In 2022, e-Shram was integrated with the National Career Service portal, extending its use beyond welfare delivery to employment. The NCS platform connects job seekers to employers across India and offers access to training courses and career counselling. About 17.8 million e-Shram-registered workers have since joined NCS, which has about 150 million registered users in total.

The labour ministry is now using artificial intelligence tools on NCS, powered by Azure OpenAI Service, to support workers entering the formal job market. These include skills gap analysis, career road-mapping and AI-assisted résumé creation. A mock interview feature is under development.

To reach workers with limited digital access, the government relies on more than 450,000 common services centres across India, where staff assist with registration. The system also integrates Bhashini, an AI-based language platform hosted on Azure that supports real-time translation in 22 Indian languages.

Officials say the data generated by e-Shram and NCS can guide labour policy by identifying skills needs and planning training programmes.
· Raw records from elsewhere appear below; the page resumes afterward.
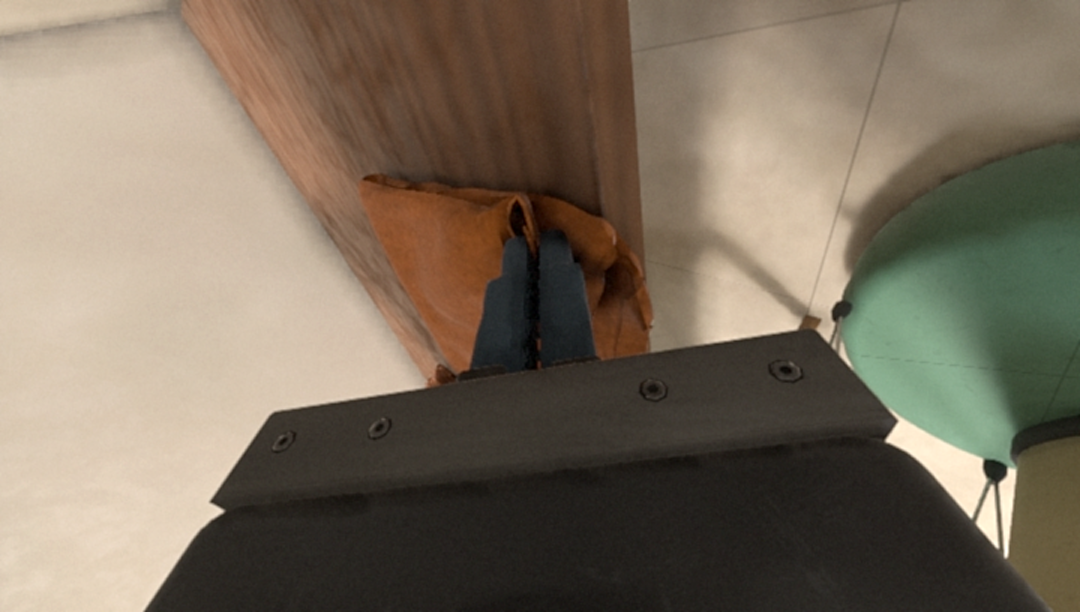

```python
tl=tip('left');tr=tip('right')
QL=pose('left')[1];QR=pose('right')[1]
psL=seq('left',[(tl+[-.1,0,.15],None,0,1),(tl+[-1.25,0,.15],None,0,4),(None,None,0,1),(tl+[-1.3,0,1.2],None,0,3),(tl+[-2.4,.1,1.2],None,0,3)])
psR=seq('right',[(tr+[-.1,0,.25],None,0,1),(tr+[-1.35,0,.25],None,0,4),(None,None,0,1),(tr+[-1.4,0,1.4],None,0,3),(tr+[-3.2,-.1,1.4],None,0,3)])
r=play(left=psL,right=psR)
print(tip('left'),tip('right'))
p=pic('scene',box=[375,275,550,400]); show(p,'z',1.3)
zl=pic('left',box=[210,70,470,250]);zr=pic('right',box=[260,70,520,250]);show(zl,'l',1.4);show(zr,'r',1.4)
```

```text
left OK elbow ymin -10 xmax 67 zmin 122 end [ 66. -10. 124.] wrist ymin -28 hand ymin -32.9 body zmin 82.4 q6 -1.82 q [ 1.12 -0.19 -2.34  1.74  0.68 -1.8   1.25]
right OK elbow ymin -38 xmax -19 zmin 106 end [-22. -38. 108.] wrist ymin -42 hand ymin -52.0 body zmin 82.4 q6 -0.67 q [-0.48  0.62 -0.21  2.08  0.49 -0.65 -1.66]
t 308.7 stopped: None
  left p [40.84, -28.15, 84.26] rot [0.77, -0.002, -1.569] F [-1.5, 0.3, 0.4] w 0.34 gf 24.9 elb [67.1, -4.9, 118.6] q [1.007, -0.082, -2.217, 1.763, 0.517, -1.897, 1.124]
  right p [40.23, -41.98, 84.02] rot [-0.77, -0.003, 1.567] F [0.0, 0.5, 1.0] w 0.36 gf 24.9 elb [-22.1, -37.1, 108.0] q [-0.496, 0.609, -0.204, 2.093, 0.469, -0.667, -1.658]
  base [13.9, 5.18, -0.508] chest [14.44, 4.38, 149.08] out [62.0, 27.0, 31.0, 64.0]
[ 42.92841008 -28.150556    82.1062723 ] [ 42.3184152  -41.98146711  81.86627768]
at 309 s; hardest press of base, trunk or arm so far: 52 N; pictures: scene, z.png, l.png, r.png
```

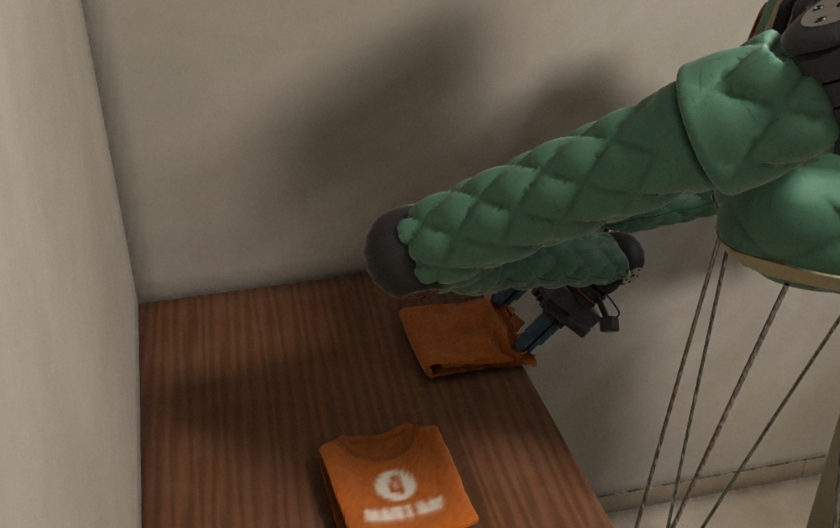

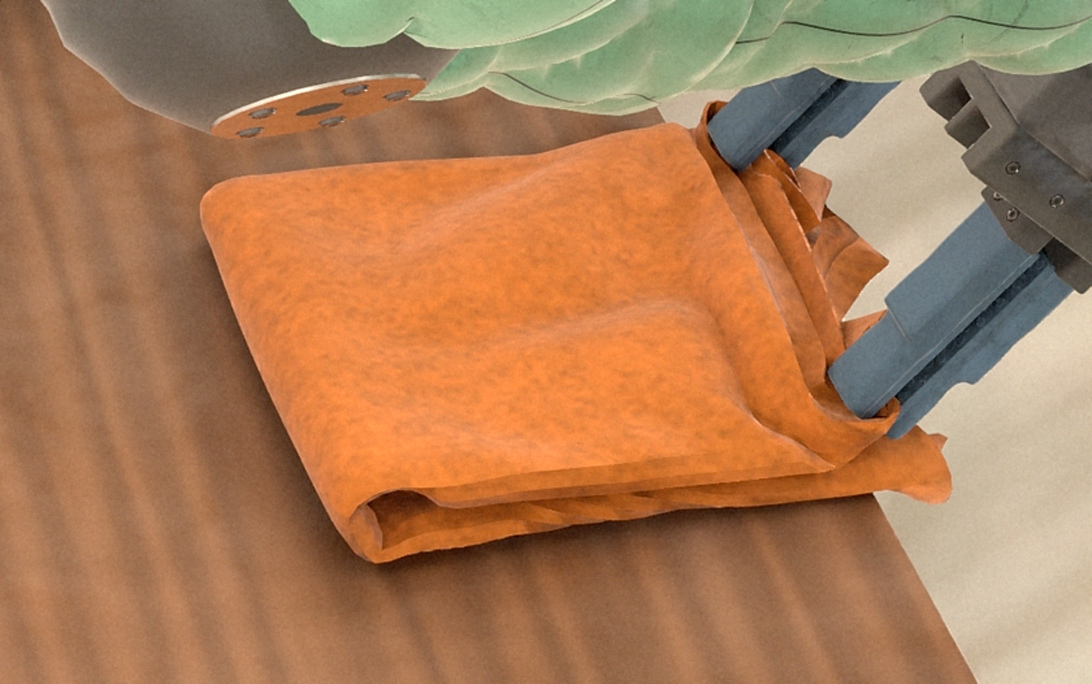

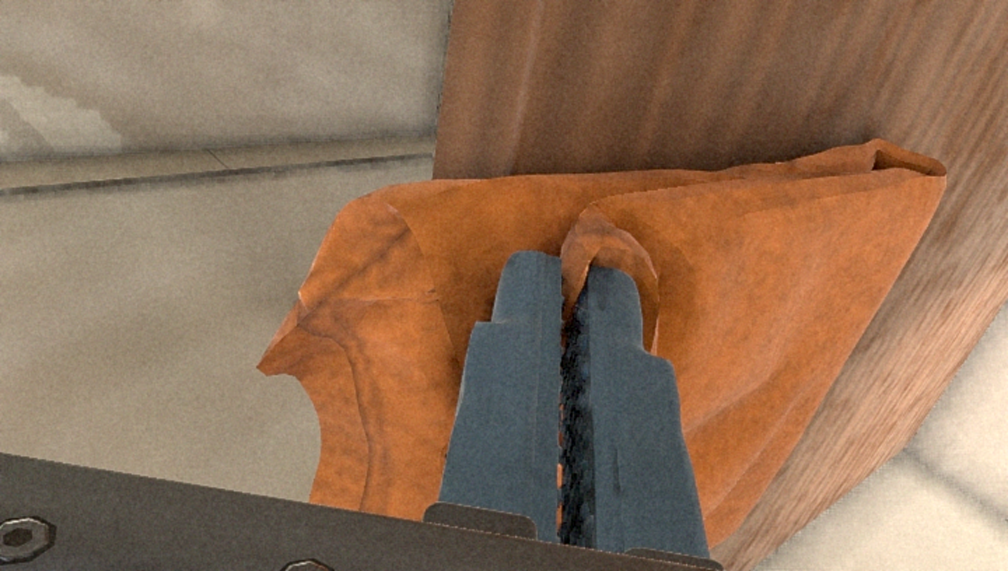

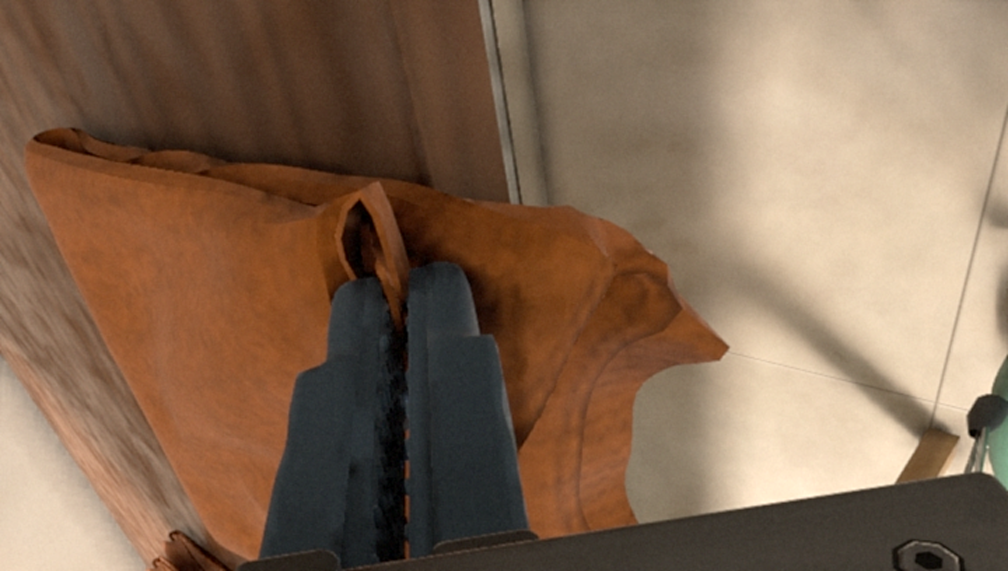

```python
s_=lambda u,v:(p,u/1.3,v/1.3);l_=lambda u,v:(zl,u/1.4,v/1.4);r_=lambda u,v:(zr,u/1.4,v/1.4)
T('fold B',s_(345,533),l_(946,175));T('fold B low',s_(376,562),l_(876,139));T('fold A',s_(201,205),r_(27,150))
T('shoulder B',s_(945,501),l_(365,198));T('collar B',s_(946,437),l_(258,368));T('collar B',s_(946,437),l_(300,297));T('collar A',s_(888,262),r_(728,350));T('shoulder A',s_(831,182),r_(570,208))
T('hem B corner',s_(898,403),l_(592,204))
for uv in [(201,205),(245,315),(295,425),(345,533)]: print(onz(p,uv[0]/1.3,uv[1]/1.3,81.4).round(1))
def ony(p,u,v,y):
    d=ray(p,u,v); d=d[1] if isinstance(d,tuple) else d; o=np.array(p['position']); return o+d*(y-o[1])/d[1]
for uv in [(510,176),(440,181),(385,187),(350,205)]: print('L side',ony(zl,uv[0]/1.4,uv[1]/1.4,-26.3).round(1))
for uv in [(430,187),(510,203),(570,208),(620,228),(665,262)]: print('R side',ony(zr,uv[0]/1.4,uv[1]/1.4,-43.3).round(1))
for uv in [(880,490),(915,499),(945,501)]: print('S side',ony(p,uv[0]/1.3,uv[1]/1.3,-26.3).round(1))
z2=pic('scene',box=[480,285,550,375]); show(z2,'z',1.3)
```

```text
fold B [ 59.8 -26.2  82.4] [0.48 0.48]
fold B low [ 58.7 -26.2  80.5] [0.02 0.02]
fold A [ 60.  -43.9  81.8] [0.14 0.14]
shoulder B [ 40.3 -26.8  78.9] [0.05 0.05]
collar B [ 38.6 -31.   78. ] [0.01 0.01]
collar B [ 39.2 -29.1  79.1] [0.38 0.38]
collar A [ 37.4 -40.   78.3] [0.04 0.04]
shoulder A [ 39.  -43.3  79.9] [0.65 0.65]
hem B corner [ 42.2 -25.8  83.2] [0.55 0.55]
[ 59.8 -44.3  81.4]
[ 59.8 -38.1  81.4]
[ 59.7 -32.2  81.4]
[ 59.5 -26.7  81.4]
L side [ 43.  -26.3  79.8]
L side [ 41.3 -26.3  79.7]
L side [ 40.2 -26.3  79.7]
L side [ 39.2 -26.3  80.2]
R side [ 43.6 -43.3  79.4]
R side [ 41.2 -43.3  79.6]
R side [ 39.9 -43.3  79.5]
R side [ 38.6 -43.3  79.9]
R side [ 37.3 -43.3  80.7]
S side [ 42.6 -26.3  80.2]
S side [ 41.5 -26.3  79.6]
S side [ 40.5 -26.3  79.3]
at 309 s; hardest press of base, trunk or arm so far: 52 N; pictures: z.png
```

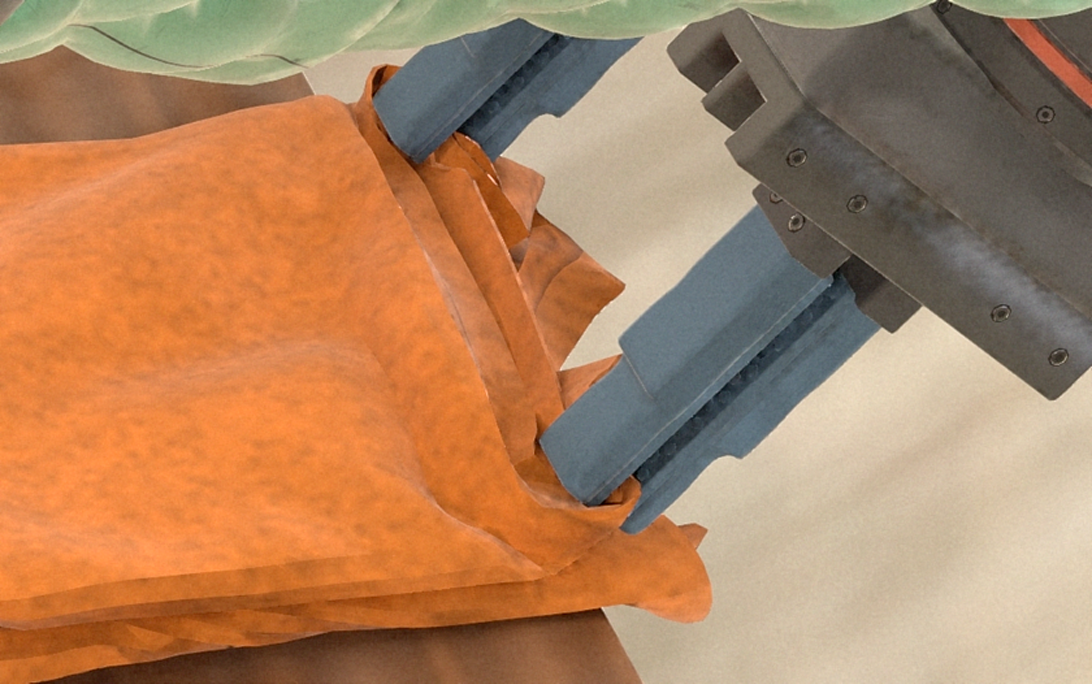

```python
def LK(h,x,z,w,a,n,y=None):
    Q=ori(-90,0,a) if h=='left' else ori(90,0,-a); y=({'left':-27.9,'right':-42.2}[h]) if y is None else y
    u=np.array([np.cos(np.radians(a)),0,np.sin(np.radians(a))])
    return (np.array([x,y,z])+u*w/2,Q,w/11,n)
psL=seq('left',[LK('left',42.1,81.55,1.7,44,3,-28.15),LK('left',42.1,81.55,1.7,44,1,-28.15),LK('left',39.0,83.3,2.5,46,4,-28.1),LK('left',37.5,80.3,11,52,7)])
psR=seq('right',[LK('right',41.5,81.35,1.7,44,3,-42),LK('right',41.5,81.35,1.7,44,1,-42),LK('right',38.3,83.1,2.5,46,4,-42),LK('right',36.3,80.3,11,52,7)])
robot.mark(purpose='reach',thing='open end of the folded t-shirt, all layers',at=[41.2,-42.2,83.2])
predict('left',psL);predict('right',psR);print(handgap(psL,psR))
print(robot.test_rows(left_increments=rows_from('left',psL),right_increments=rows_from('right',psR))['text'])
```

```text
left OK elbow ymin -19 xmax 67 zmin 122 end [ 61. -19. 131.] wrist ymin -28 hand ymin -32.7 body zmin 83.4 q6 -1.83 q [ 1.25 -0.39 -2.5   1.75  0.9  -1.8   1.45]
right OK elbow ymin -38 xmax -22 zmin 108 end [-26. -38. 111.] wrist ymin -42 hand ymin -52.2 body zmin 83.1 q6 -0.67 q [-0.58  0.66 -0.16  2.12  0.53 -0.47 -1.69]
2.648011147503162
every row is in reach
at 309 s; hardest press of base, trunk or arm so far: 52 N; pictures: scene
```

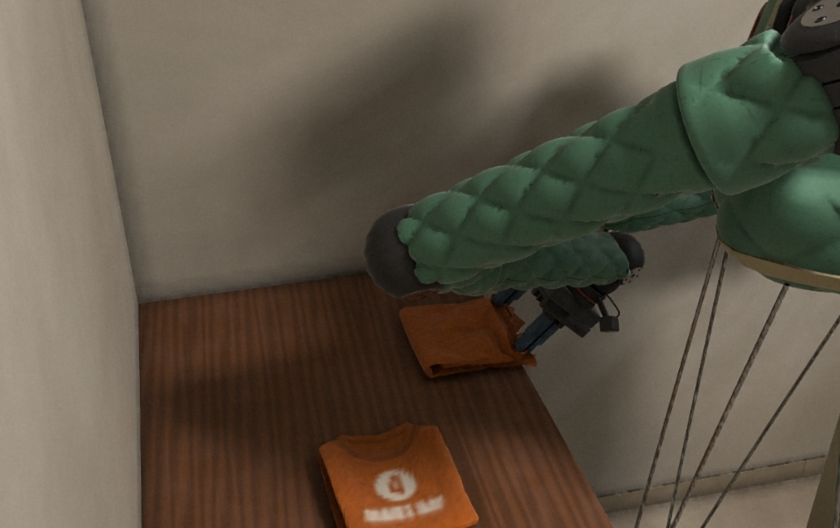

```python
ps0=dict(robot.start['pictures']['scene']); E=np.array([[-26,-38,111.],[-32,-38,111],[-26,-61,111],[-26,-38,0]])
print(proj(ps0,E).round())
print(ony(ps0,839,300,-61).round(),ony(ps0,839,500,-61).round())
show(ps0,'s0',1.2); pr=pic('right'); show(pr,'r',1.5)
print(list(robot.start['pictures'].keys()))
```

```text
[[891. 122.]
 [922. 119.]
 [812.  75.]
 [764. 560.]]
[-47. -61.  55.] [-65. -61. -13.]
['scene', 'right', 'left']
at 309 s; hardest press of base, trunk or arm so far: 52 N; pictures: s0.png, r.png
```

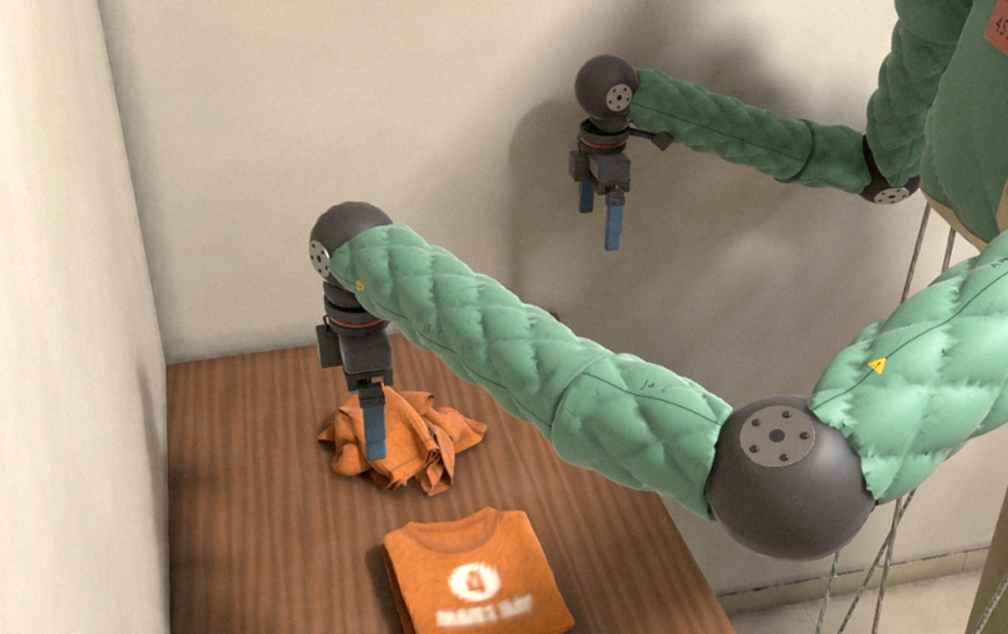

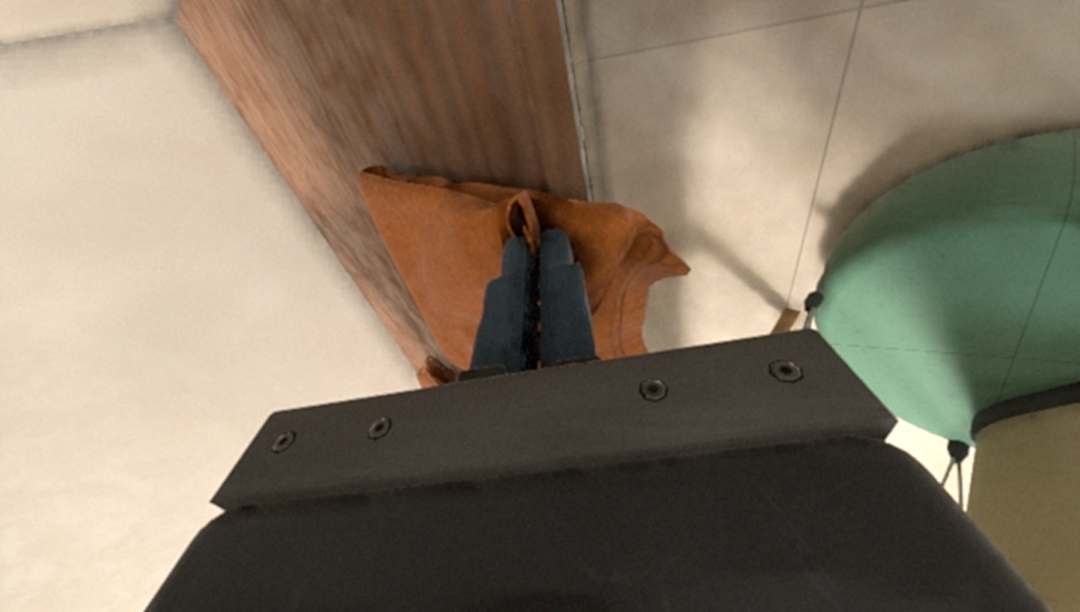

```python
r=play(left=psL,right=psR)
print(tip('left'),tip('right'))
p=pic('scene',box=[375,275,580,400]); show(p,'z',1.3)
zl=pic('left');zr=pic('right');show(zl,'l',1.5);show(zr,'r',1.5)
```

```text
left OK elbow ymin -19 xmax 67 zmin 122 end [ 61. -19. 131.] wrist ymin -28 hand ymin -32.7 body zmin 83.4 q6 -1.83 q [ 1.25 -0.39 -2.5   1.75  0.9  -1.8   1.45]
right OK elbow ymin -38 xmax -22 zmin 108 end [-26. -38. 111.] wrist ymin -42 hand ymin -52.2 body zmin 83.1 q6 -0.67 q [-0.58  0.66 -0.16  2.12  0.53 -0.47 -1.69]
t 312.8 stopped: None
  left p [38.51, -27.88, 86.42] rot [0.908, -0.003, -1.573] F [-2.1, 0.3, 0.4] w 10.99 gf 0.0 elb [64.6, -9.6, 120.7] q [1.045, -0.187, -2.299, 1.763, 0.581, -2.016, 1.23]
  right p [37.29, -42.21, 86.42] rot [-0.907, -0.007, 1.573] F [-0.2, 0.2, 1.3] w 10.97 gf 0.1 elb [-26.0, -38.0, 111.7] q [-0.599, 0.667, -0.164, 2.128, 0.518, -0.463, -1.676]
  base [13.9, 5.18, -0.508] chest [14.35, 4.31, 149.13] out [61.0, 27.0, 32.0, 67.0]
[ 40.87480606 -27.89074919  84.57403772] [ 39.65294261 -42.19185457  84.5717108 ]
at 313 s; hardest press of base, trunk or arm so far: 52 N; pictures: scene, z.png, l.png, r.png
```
The platforms are also linked to overseas recruitment systems through coordination with the eMigrate portal.

The government has begun presenting e-Shram and NCS as digital public infrastructure that could be adopted by other countries. Officials showcased both platforms at the International Labour Conference in Geneva in June 2025, where they drew interest from several delegations.

Labour ministry officials say the long-term goal is to make e-Shram and NCS a single access point for welfare, jobs and skills, while reducing dependence on informal job brokers and improving worker mobility at home and abroad.